The 82-year-old said the area's "tightly-knit community" had been "torn apart" by planning decisions.
"Supposed 'slum clearances' saw families and friends being split up and the area was turned into piles of bricks and rubble," he said.
He documented the decline in a 1970 film, titled Us and Them, which railed against the city planners that earmarked large areas for demolition.
In it, he argued that the construction of the Wallasey Tunnel, which cleared large sections of Scotland Road, was "the final knockout blow".
Liverpool City Council's Deputy Mayor Jane Corbett, who represents the area on the authority, said her predecessors "didn't get everything right" when it came to town planning.
"Big decisions were made back in the '60s and '70s that didn't involve community," she said.
"It wasn't a coherent strong neighbourhood plan.

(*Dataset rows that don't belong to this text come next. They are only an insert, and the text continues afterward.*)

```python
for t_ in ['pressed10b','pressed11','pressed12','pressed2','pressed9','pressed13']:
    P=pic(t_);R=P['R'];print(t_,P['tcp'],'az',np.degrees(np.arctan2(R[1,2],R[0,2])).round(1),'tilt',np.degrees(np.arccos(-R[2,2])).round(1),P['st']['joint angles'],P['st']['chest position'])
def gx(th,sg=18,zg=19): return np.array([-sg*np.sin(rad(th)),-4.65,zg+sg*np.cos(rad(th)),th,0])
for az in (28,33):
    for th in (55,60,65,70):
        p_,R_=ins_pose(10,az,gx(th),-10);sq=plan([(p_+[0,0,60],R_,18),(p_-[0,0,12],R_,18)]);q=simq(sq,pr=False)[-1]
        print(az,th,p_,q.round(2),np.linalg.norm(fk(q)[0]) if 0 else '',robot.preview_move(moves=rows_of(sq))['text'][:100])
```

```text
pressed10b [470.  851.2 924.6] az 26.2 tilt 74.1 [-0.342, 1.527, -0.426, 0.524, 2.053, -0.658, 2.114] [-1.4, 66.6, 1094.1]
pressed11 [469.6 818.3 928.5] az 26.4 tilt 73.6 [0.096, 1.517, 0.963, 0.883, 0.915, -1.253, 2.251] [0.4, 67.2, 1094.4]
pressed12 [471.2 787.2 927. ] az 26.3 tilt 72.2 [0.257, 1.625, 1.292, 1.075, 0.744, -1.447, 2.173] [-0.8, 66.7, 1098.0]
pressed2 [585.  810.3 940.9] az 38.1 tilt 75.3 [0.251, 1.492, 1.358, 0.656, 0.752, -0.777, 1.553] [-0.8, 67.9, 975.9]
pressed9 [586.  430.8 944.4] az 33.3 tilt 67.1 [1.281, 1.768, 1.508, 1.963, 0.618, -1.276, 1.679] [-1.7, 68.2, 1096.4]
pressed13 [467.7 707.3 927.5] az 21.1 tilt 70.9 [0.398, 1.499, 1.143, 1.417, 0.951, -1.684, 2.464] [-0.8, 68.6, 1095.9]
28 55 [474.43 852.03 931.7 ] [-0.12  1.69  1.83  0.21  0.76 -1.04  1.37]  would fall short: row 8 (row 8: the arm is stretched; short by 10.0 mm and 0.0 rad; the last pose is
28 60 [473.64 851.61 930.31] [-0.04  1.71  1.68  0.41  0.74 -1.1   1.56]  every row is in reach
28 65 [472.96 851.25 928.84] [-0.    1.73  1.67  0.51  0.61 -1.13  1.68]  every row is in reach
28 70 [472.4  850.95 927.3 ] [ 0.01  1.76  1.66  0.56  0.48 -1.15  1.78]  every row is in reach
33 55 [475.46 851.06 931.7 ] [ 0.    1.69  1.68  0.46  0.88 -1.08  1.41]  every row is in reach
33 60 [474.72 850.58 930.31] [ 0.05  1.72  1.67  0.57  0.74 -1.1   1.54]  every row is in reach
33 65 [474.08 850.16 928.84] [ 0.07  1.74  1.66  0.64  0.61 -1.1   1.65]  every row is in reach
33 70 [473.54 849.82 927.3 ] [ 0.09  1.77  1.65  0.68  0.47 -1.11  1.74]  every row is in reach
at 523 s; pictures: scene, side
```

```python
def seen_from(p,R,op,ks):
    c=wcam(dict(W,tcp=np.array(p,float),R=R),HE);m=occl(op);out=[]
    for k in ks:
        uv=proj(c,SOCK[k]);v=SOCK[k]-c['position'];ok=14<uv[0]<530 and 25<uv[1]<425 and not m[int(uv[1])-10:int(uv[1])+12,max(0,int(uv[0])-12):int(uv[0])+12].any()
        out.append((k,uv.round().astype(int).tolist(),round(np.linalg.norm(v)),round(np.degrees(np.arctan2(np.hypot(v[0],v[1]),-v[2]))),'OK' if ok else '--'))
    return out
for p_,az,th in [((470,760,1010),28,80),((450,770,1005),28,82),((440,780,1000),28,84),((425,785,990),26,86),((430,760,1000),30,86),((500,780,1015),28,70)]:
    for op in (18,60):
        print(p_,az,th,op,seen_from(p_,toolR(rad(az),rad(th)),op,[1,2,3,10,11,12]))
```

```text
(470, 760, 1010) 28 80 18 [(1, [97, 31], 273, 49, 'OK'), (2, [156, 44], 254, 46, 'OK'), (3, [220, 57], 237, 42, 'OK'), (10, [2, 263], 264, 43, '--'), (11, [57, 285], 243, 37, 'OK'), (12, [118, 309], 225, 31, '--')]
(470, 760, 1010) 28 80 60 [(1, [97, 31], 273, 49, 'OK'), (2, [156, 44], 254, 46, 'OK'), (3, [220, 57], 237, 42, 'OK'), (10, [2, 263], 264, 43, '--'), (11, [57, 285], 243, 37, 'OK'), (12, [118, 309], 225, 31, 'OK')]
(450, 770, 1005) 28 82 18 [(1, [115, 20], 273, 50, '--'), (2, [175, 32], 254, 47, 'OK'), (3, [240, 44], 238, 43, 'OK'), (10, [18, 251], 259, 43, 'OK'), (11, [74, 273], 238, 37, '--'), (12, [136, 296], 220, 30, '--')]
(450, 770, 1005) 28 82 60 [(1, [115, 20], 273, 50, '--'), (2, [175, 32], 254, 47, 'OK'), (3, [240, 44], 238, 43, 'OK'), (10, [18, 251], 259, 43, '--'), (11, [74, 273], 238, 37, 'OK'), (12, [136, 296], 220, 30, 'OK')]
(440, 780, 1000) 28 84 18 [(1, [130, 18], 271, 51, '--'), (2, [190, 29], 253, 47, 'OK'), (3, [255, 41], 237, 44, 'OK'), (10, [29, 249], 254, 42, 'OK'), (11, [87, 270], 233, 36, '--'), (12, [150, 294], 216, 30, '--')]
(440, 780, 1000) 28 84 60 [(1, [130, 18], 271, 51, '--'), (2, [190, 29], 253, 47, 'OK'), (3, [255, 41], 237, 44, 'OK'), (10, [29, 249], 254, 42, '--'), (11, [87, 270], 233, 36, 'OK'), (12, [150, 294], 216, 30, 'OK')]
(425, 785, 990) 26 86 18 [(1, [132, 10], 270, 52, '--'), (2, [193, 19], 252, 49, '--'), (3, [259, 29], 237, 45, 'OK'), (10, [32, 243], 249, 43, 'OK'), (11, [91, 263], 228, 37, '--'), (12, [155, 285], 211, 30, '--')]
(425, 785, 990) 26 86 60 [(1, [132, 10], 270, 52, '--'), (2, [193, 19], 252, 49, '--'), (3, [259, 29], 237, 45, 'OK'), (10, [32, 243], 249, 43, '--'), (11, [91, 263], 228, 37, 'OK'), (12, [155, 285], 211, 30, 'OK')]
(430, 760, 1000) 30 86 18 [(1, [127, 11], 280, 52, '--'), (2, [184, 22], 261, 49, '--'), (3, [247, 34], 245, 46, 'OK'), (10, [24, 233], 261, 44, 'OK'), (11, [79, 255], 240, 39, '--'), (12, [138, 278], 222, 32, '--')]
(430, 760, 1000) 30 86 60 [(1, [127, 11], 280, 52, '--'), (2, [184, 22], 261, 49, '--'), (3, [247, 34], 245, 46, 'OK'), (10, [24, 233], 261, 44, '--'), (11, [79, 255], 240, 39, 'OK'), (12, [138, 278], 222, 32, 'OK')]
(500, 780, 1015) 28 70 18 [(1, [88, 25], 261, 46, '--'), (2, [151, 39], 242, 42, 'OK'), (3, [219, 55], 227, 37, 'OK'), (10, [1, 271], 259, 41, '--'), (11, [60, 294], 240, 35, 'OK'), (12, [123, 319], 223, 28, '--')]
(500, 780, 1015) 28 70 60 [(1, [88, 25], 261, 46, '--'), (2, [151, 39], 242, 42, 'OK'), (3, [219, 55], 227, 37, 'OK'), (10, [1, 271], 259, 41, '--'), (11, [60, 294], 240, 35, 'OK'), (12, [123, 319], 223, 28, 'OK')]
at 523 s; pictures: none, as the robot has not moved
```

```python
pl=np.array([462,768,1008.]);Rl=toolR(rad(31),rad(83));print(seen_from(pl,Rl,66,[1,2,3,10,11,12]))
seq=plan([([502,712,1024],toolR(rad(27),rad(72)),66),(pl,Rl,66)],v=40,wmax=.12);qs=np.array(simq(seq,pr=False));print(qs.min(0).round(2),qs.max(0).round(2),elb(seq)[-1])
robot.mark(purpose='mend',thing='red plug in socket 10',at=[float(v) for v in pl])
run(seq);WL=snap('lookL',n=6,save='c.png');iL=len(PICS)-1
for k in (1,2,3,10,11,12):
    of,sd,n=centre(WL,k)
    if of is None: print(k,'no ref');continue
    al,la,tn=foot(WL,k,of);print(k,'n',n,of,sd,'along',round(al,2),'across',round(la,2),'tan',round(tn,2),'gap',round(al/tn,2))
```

"For planning and housing policies to work, they have to work collaboratively with the community.
"But there are strong communities either side of Scotland Road that will always achieve much, sometimes against appalling odds."
She added that the sale of the pub was a "sad moment", as it was "a key landmark".
Like the deputy mayor, Auxiliary Bishop Williams said he also remained optimistic about the area's future.
"With every ending is a new beginning," he said.
"The new Everton ground [at Bramley Moore Dock] will hopefully make a difference to that end of the city."
Back in The Throstles Nest though, Mr McMullen said he just hoped he was not overseeing the end of an era.
"Hopefully, a younger man will have a go," he said.
"I would be very sad to see it close for good as a pub."